Try to keep it under fifty words. Five cool points to my favourites. Ten cool points to anyone who can make me laugh so hard my drink shoots out my nose.

Disclaimer: Cool points may or may not have any real value.

12 Comments:

hodgepodger said...

Unclean Larry pointed his raygun at the alien. "Go ahead, punk, make my nanosecond."
The alien raised its...third eye and focused on the unclean human. Mites and maggot eggs were visible on his skin-unseen by the naked human eye. He would be a tasty treat so with a twitch of its' tentacles, it popped off the humans head and chewed like bubble gum. Human gushers..hmmmm!


-- add me to your blog roll. please. i have added you to mine.

5:55 PM  
LX Robotnik said...

"the alien raised its...fifth leg and let out a horrendous fart which overwhelmed Larry to the point of suffocation."

7:41 PM  
Anonymous said...

... the alien raised his probing "tool" and pointed to Larry's wife. Actualy, the guys found you too dirty last time and you don't smell any better this time, so we thought we'd try your wife this time.

7:59 PM  
Greywulf said...

Unclean Larry pointed his raygun at the alien. "Go ahead, punk, make my nanosecond."
The alien raised its eyebrows. "Put that thing away," it burbled. "You're just an old movie plot from the 70's, and I'm cool. This is the 28th century, and aliens are hip, vigilante cops aren't. Sorry Larry."

Larry lowered his raygun and sobbed quietly.

8:25 PM  
Mark said...

voice in anguished remembrance. Unclean Larry's words came straight from a lullabye the alien's parental unit had sung to him every morning as he fell asleep. His mind awash in nostalgia, the alien, in a plaintive voice called out, "If you must terminate me, please send my remains to the Planet Vernler with this message, 'Never forget the lullabye.'"

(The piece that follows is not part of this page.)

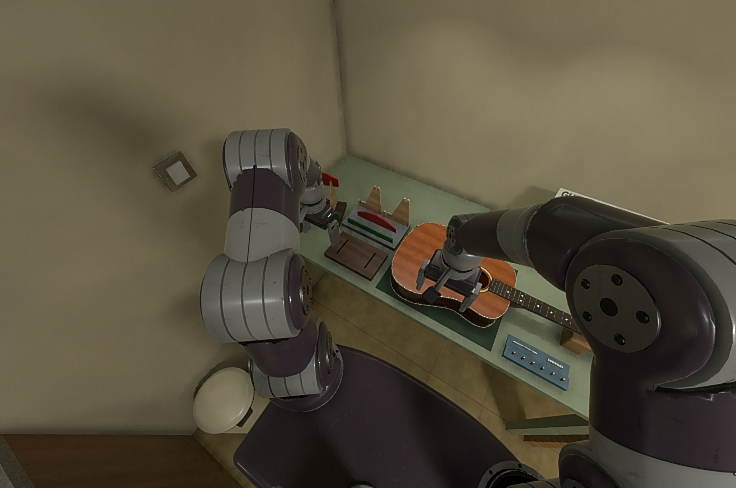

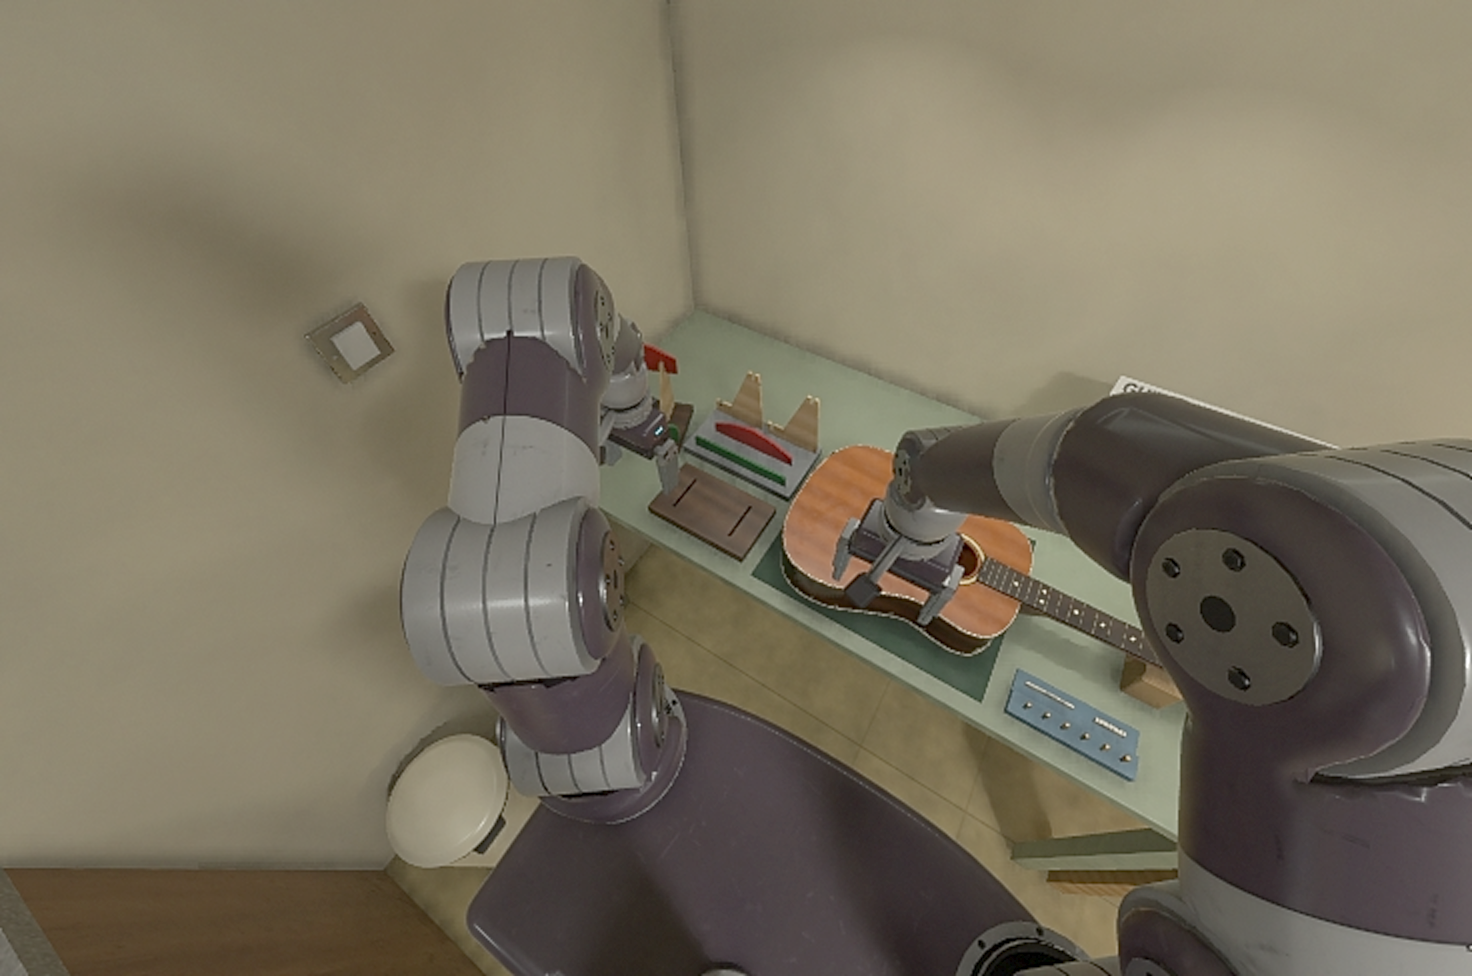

"The Planet Vernler?" Larry asked incredulously. "I used to sing that song to my son, Luke. Luke, I am your father."

9:20 PM  
forty2 said...

Unclean Larry pointed his raygun at the alien. "Go ahead, punk, make my nanosecond."
The alien raised its Pan Galactic Gargle Blaster in a toast to the foolish bounty hunter. Larry's eyes widened as he realized he realized he was on the wrong side of the air lock door. The vacuum of space sucked away his screams.

10:38 PM  
Sideshow said...

Unclean Larry pointed his raygun at the alien. "Go ahead, punk, make my nanosecond."
The alien raised its...

middle finger and said, "Sit on it, monkeyboy. You know, the rest of the Universe is just about had it with you primates. Make a couple trips to the moon and you think you can start waving rayguns in peoples faces? As a race, you are fucking pathetic."

10:41 PM  
willgarcia said...

Unclean Larry pointed his raygun at the alien. "Go ahead, punk, make my nanosecond."
The alien raised its...skirt.

Larry screamed at what he saw. He tried to gouge his eyes out but his hands can't claw through the helmet he was wearing.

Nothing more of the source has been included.